Закрывает глаза и опускает голову. Словно на его плечи накинули две горы размером с Эверест. Прижимается к земле и дышит тяжело и сипло. Но продолжает говорить.
— Хватит с него того, что отец сумасшедший. Лиля — святой непогрешимый образ матери в его голове. Пусть такой и остается.
— Но…
— Держи, — внезапно Самуилович сжимает мою руку, а я чувствую прикосновение металла к коже. — Твоя бабушка любила сочинять рассказы про это кольцо. Лиля никогда его не носила.
— Мне не пригодится.
— Я так не думаю.
Он выпрямляется медленно. С хрустом и кряхтением. Тяжело опирается на стол и вновь и вновь трясет головой. Словно пытается скинуть захватывающую разум дымку, но не получается.
И я его понимаю, как никто другой.
— Поехали, — вздыхает тяжело и сипло, а затем утирает проступивший на лбу пот. — Я очень устал, сынок. Очень сильно устал. К Лиле хочу…
Слова тонут в вязком тумане свалившегося на него бреда.
Глава 50
Олег
Глава 50. Олег
— Лежик?
— На пару дней. Не помешаю?
Мама медленно отходит от двери, не отрывая внимательного взгляда, и пропускает внутрь своего дома. В коридоре стоит неразобранный чемодан, возле которого суетится Людвиг. Он поднимает обеспокоенный взгляд и открывает рот. Замечаю боковым зрением, как мама беззвучно машет рукой, и он сдерживает не вылетевшие слова. Затем, подхватив меня под локоть, мама тихоньку указывает на комнату.
Не ту, в которой гостили мы с Леной.
Немой тенью проскальзываю в маленькую гостинную и падаю на диван.
Чувствую себя отвратно и едва держусь на ногах. Третьи сутки без сна — слишком много для расшатанной психики под влиянием препаратов. Мир расплывается, а из горла рвется стон облегчения.

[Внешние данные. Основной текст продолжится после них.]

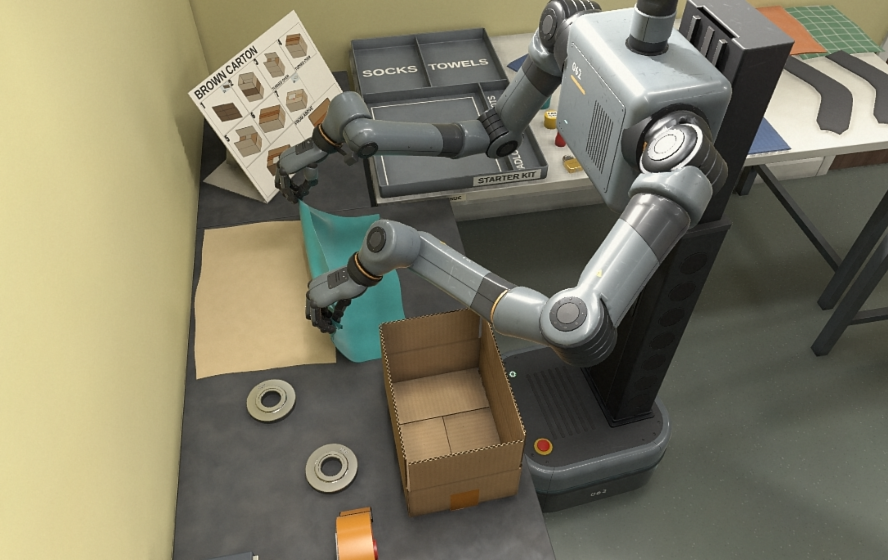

Рядом с мамой я выдержу пару дней. Лучше, чем в пустой квартире, в которой и стены давят. А потом… Станет легче.
«Посмотри ей в глаза и скажи, что сдался».

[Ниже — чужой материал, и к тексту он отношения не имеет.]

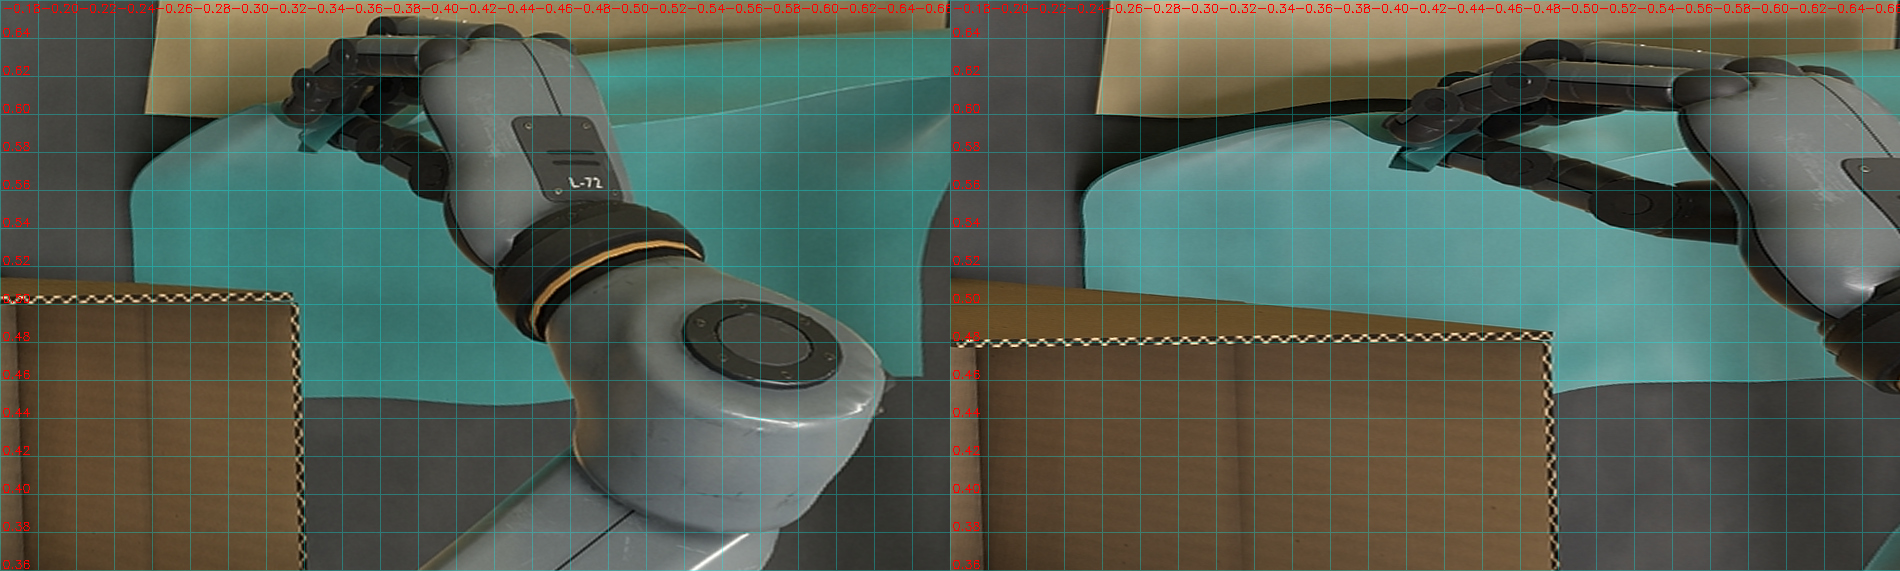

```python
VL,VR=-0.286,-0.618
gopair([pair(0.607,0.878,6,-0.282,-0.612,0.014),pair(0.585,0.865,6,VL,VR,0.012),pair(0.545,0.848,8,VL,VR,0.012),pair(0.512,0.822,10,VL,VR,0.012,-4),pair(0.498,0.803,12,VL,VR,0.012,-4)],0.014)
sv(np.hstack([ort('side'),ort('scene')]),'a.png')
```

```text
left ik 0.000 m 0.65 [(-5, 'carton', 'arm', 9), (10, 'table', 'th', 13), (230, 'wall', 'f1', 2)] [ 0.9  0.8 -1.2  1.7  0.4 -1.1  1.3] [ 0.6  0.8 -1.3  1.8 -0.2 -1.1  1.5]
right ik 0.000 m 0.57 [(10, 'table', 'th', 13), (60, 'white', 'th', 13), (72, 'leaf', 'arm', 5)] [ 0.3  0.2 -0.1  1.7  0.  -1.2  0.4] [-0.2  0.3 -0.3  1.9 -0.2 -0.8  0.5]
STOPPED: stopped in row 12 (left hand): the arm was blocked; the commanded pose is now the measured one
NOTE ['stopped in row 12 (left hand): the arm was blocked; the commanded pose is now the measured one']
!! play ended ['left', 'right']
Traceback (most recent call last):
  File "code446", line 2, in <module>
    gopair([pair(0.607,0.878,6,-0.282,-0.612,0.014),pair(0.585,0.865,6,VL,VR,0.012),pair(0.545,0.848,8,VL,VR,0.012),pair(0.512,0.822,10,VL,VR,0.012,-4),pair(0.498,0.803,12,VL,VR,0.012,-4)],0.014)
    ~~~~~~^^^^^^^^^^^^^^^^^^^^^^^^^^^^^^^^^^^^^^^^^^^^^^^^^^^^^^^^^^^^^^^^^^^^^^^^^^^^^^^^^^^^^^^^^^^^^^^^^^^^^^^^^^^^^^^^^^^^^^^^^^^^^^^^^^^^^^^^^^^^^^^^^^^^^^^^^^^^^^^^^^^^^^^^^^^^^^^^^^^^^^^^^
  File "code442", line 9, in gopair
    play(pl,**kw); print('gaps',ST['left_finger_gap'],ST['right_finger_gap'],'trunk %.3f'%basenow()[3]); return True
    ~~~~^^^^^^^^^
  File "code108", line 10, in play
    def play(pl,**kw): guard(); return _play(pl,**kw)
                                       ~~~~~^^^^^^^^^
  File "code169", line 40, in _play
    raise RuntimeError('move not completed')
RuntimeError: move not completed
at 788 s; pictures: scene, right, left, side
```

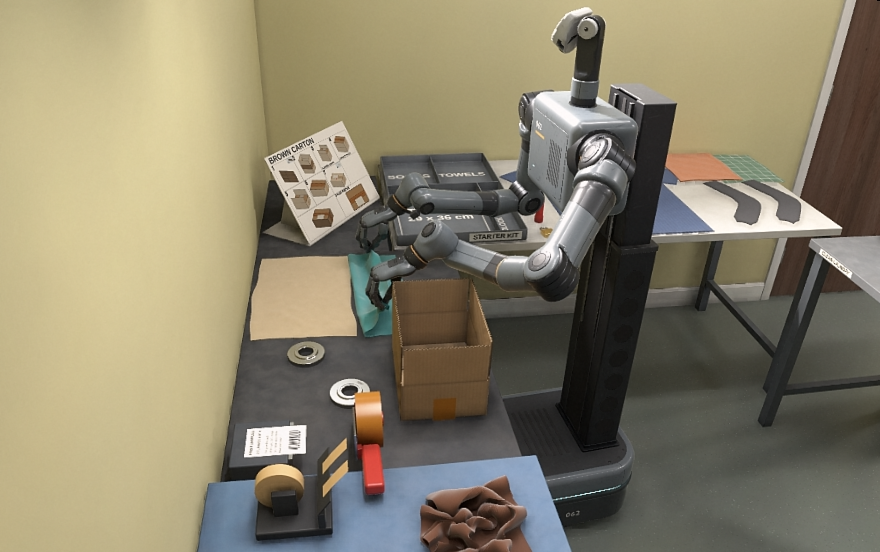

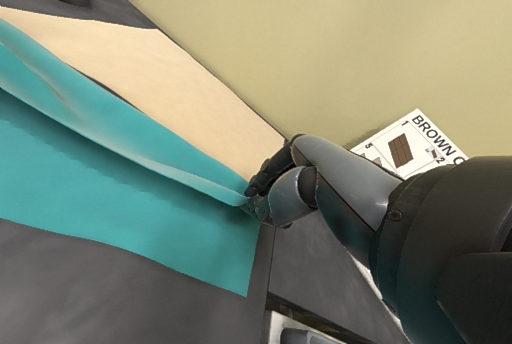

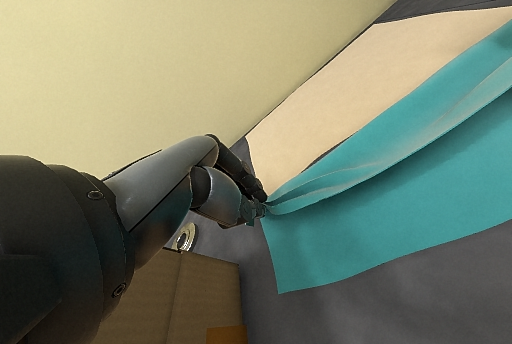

Собственный голос кажется чужим. Он всплывает в памяти вместе с событиями прошедших дней. Помятой паутиной на венике в деревенском туалете, от которого воняет дерьмом, они опутываю сознания и погружают в кокон воспоминаний.
Прикрыв веки, вновь вижу Самуиловича. Растерянного, скукожившегося. С лопатой, которую я ему впихнул в руки напротив покосившегося креста. Он даже не мог поднять взгляд и посмотреть на фото сияющей улыбающейся Лили.
«Хочешь к ней? Копай. Так уж и быть, зарою вас обоих».
Я не знаю, почему так сделал. Не понимаю, какого черта мне сдался старый козел. Но когда посадил его в машину, то проклинающего всех вокруг, то летящего куда-то далеко в забытие, не смог отпустить. Свернул в первый попавшийся круглосуточный, купил необходимое и, покидав в багажник, отправился на кладбище в Коломенском районе.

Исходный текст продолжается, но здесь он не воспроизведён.